Ziel sei es, eine evangelische Sichtweise auf Deutschland und die Welt zu vermitteln, sagt Portalleiterin Melanie Huber. Gerade auch glaubensferne Menschen sollten über das Portal und seine Diskussionsgruppen angesprochen werden. "Wir erreichen die Menschen dort, wo sie sind, im Web." Beabsichtigt sei, im Internet eine eigene Community, eine Gemeinde zu schaffen. Dabei ist evangelisch.de mehr als eine bloße Kirchen-Webseite mit Nachrichten aus Glauben und Gemeinde, die die Protestanten mit ekd.de bereits betreiben, und auch nicht schlicht ein Blog. Eine Multimedia-Redaktion gestaltet Hauptthemen täglich neu und regelmäßige Besucher des Portals können sich nach eigenen Auswahlkriterien ein Profil einrichten.
"Lebensbücher" zu Taufe, Konfirmation oder Hochzeit
Mitglieder der protestantischen Community bei evangelisch.de können Kreise zu bestimmten Themen einrichten und selbst entscheiden, ob diese Diskussionsforen allgemein einsehbar sind oder ob Interessierte erst um Mitgliedschaft bitten müssen. Mit den sogenannten Lebensbüchern wurde von evangelisch.de etwas geschaffen, was es bisher noch nicht in einem sozialen Netzwerk gibt. Zu wichtigen Ereignissen im Leben eines Protestanten wie Taufe, Hochzeit oder Konfirmation können Lebensbücher angelegt und geführt und auch Gedenkbücher für Verstorbene eingerichtet werden. Mitglieder der Community, die vom Autor eine Berechtigung erhalten, können die virtuellen Bücher mit Filmen, Videos oder Beiträgen ergänzen.

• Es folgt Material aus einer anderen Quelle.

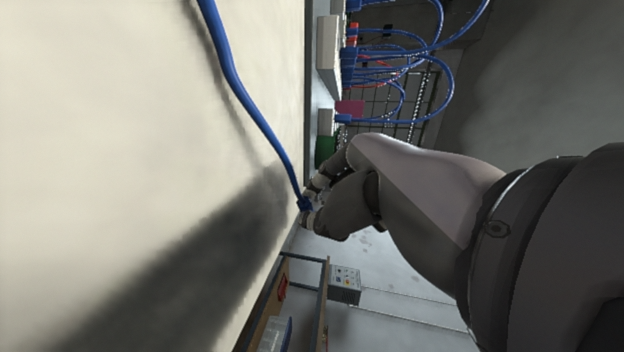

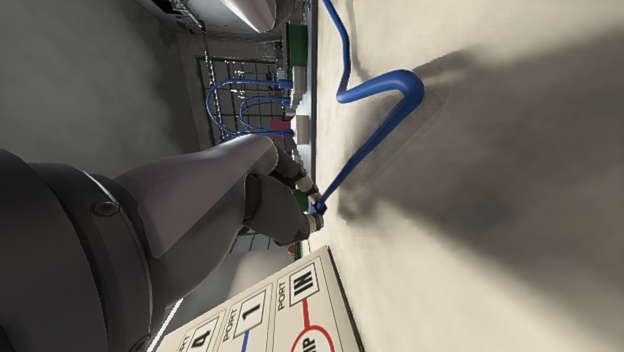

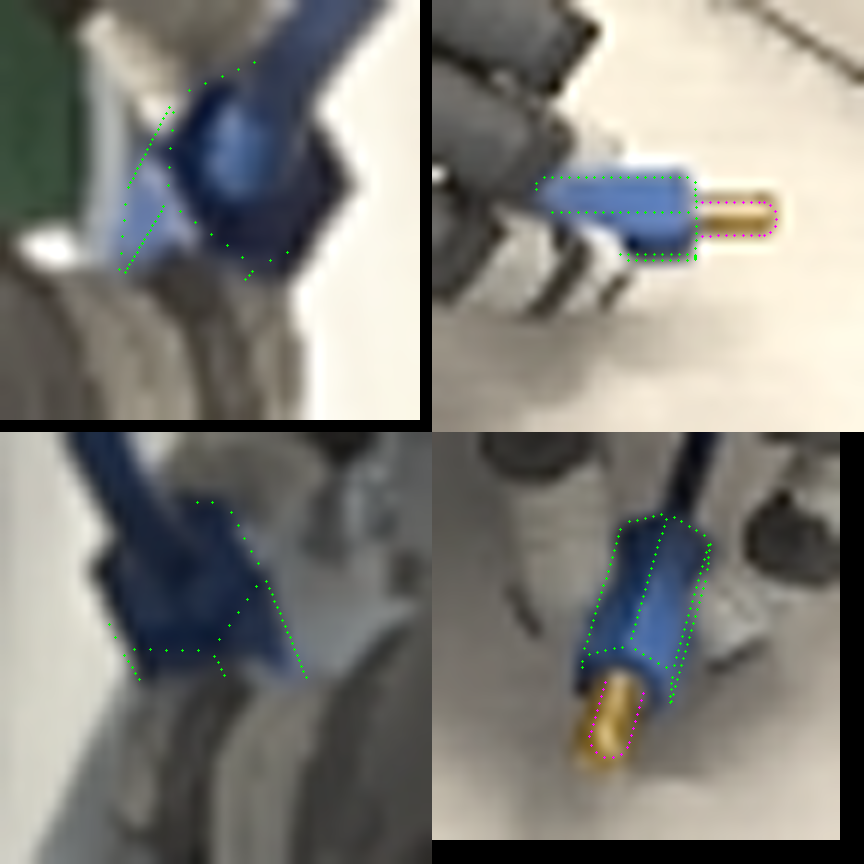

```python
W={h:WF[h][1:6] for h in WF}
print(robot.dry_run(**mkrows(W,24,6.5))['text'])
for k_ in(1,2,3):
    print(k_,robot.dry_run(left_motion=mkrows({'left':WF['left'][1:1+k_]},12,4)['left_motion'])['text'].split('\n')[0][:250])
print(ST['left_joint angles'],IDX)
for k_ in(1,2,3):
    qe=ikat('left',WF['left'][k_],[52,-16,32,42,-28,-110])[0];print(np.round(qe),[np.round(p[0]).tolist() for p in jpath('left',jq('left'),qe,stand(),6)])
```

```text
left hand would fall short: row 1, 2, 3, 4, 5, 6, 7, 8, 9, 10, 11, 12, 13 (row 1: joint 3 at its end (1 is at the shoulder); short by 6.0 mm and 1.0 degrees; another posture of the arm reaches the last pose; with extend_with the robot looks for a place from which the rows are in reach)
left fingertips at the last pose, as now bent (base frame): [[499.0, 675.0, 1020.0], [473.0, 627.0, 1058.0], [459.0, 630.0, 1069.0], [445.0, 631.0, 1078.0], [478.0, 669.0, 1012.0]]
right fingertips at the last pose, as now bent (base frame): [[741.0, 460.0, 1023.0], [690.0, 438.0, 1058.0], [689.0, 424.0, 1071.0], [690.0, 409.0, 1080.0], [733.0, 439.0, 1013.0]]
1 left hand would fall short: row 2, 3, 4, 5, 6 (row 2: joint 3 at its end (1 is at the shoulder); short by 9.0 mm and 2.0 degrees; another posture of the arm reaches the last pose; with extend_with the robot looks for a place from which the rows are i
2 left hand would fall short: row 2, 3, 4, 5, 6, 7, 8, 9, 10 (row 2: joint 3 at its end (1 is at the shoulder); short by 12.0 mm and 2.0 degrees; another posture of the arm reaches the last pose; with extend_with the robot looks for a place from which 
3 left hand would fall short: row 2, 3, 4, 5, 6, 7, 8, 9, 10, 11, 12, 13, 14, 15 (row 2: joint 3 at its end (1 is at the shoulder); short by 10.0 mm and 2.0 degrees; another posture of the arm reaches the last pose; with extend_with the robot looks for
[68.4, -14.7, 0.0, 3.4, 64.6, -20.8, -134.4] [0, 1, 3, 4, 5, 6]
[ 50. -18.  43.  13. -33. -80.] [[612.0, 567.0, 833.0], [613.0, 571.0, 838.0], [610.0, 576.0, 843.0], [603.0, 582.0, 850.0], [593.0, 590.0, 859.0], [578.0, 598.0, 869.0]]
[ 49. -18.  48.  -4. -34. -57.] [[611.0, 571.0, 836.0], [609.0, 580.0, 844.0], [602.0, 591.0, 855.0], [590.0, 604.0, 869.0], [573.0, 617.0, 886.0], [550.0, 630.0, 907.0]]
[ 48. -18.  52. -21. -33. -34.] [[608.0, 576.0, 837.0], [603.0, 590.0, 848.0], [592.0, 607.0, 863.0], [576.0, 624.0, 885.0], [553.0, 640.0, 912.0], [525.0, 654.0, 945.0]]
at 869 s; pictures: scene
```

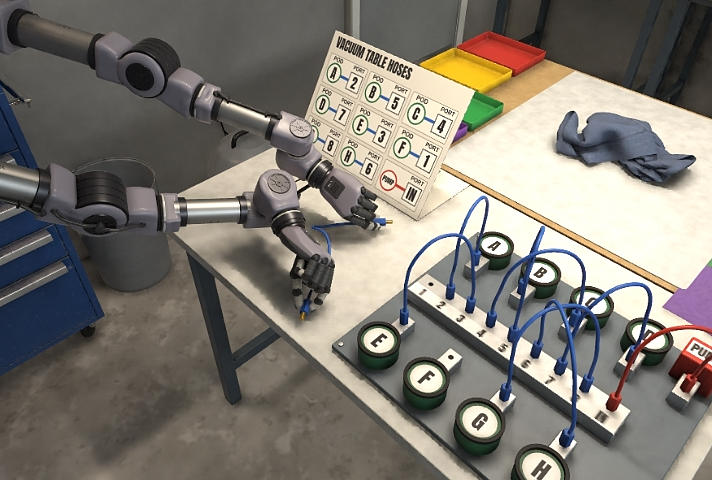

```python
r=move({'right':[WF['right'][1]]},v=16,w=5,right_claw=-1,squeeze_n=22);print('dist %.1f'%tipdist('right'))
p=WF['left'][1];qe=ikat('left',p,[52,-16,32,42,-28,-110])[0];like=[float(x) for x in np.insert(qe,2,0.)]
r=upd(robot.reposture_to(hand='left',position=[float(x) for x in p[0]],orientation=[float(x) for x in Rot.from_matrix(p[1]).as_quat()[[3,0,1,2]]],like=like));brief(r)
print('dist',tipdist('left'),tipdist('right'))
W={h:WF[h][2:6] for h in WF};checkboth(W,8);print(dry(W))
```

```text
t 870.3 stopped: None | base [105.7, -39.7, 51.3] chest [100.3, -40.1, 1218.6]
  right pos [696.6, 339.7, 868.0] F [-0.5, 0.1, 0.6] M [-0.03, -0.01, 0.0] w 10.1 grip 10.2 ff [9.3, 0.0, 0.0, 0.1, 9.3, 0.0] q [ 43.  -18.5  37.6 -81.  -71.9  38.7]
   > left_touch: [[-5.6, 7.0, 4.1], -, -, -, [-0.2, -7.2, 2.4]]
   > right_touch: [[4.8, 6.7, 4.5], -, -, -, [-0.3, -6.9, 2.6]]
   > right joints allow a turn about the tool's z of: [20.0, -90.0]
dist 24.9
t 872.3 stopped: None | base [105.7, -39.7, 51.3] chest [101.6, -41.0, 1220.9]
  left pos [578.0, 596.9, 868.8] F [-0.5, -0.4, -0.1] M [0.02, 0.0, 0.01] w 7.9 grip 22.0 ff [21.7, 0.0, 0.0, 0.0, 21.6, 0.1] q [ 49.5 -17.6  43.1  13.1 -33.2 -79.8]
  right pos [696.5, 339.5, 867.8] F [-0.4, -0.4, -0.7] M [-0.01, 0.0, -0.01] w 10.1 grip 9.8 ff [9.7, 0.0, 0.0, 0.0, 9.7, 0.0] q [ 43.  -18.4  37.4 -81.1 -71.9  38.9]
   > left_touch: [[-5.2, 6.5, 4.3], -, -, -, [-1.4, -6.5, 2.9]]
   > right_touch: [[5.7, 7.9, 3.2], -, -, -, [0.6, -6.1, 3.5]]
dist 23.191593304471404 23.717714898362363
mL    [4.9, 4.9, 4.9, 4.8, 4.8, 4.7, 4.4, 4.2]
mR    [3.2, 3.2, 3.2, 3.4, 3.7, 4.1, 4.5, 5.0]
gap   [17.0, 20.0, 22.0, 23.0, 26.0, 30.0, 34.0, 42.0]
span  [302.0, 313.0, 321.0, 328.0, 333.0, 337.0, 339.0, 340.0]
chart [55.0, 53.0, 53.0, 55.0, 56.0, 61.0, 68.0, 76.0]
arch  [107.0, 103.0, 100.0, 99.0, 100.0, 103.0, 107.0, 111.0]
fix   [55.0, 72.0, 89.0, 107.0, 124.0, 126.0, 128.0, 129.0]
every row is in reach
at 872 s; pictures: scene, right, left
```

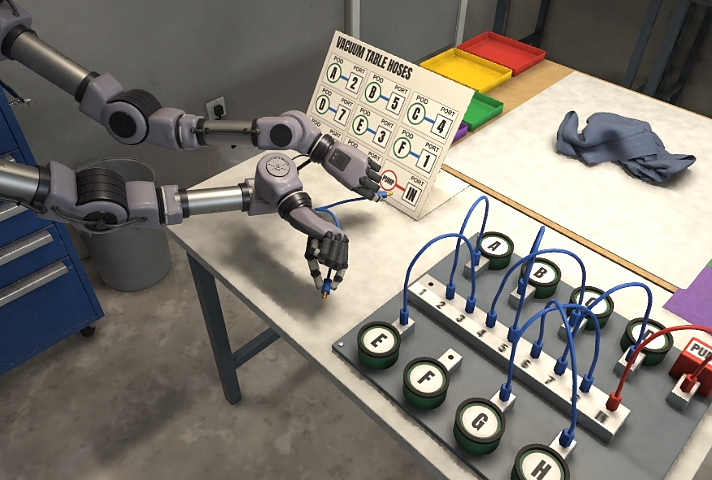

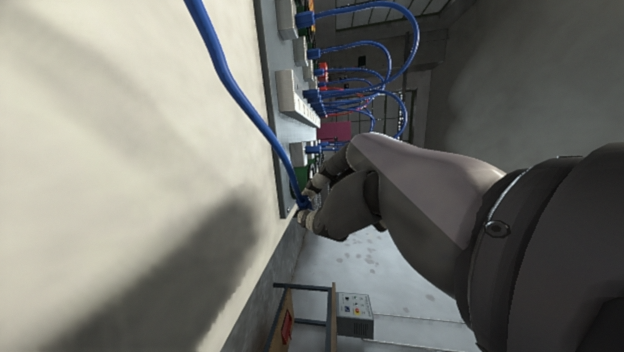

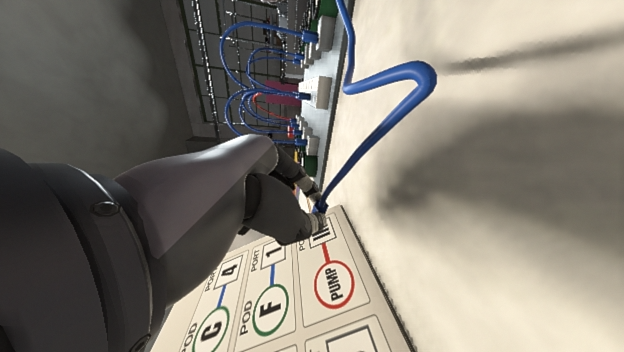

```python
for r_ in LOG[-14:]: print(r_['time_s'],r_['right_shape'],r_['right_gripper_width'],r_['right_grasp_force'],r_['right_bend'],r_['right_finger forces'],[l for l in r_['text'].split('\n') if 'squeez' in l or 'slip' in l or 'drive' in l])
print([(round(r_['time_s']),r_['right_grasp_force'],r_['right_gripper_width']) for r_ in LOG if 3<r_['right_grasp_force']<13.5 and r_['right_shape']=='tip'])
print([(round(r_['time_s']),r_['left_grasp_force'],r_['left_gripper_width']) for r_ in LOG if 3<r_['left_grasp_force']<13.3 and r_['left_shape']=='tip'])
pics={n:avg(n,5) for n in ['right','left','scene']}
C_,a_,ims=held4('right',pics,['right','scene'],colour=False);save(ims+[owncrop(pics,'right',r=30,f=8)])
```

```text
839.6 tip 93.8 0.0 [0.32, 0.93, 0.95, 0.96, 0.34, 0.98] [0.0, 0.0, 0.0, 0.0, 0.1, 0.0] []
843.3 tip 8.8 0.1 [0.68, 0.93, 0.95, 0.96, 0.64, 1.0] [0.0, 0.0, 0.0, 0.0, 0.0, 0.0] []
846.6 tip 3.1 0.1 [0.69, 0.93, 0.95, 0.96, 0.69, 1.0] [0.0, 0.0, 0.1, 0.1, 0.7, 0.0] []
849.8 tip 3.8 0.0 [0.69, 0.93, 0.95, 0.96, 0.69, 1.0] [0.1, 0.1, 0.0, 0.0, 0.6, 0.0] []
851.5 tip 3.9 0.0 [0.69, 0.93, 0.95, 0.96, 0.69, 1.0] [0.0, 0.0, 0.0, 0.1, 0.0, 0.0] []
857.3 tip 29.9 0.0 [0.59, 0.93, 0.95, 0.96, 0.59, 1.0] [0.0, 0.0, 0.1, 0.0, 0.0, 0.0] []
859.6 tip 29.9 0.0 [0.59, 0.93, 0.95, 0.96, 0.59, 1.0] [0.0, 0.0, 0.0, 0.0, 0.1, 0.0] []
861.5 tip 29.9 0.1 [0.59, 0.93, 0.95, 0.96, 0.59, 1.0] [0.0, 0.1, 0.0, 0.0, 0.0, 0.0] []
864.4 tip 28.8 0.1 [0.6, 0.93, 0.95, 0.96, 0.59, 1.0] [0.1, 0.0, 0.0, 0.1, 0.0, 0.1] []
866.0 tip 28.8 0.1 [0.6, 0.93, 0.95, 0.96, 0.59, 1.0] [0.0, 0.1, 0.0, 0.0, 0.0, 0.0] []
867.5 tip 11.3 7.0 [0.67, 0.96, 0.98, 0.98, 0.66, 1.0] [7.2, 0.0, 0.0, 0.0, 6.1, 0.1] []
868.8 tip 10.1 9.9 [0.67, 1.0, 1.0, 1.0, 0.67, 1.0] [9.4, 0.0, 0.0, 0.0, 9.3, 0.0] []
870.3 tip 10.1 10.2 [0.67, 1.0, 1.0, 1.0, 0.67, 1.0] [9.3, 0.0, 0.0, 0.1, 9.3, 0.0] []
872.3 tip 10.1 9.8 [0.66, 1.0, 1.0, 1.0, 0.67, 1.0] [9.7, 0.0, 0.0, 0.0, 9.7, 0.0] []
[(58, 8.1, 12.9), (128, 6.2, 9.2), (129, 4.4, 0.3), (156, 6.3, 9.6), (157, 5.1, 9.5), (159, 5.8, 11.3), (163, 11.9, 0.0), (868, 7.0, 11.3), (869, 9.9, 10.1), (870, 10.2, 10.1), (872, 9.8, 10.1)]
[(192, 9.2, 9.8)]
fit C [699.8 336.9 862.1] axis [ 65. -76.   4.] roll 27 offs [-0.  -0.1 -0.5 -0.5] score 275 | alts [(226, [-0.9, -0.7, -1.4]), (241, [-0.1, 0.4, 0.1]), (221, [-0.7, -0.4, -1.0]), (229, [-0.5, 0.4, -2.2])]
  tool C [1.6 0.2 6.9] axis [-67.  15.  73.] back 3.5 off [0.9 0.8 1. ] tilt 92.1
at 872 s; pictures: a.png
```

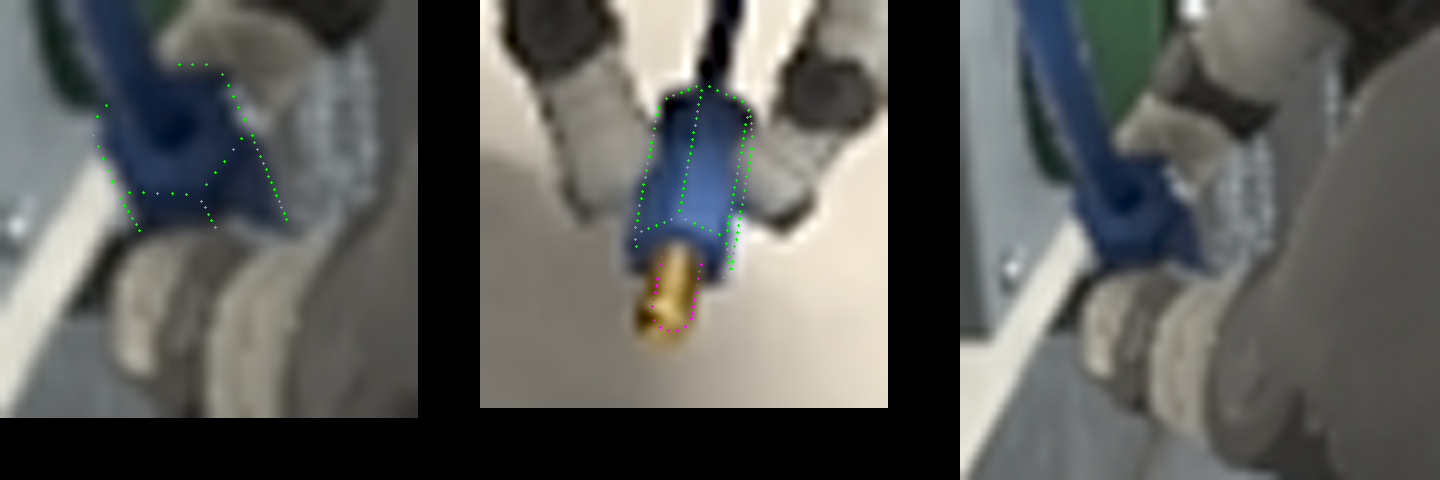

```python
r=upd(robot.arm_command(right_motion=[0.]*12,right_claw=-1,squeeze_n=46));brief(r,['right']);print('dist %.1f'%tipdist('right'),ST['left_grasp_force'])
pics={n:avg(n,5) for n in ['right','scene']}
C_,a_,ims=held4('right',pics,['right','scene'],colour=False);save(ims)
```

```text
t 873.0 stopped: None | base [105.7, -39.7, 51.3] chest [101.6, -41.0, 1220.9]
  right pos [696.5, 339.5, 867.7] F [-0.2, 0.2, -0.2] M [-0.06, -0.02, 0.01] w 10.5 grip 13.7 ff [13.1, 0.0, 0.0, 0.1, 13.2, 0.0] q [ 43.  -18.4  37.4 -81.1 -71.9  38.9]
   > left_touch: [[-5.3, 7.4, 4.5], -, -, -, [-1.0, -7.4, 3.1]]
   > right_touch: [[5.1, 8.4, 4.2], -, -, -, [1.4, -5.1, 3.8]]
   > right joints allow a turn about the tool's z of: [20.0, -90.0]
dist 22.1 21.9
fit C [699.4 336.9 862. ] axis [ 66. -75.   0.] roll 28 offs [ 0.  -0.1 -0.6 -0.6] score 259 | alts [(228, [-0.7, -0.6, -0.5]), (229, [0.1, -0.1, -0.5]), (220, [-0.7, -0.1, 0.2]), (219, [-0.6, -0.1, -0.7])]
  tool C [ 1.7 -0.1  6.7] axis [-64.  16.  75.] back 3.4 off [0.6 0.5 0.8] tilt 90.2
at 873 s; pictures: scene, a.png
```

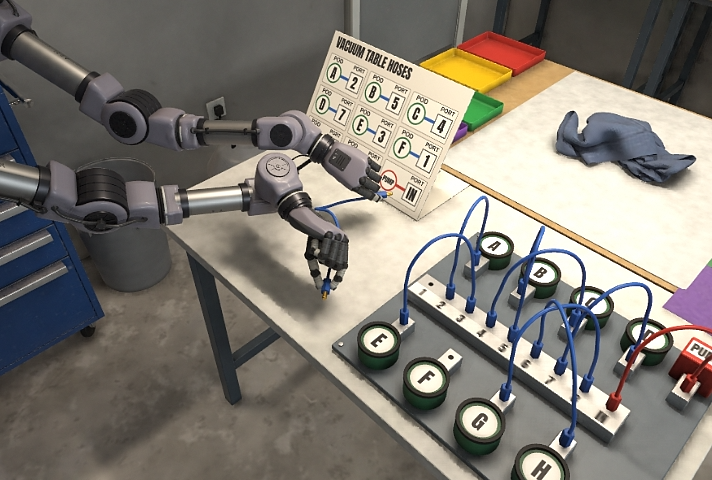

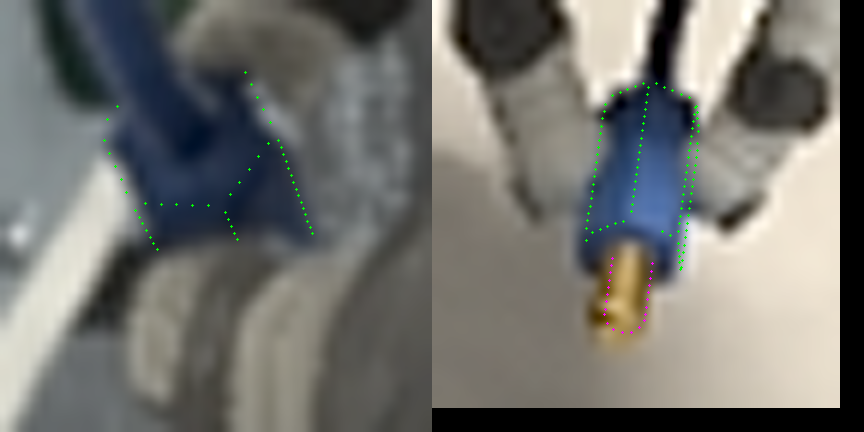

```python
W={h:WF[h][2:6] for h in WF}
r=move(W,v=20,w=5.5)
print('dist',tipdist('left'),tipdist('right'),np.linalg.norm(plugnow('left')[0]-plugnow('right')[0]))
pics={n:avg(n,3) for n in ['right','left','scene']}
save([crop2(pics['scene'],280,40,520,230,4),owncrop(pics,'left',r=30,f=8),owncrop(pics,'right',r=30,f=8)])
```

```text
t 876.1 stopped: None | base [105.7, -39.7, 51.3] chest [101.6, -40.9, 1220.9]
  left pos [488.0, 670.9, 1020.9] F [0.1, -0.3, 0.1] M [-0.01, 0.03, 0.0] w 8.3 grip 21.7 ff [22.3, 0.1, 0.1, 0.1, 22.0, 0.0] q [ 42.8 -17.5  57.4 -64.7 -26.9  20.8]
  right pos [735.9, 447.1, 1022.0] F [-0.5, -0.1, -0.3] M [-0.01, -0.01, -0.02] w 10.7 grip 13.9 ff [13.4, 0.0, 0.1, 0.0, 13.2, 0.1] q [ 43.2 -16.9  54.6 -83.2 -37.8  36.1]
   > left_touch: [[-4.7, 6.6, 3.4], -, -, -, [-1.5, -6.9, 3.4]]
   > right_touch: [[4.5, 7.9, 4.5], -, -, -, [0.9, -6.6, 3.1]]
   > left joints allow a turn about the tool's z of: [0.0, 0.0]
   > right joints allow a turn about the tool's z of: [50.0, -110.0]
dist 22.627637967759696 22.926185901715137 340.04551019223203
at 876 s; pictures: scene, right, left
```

Portal finanziert sich durch Werbung
Das Gemeinschaftswerk der Evangelischen Publizistik (GEP) betreibt evangelisch.de im Auftrag der EKD, die das Projekt mit zunächst einer Million Euro jährlich finanziert. Dabei sollen Werbeeinnahmen - nicht nur aus der kirchlichen Ecke sondern auch für Autos oder Handys, nicht aber für Alkohol - das Projekt in die schwarzen Zahlen führen. Die Frankfurter Redaktion ist mit dem Evangelischen Pressedienst (epd) und der Redaktion des als Tageszeitungsbeilage verbreiteten Magazins "Chrismon" vernetzt. Die evangelischen Landeskirchen sollen evangelisch.de außerdem um eigene Inhalte ergänzen können, entsprechende Pläne gibt es bereits in Nordrhein-Westfalen, Hessen und Niedersachsen.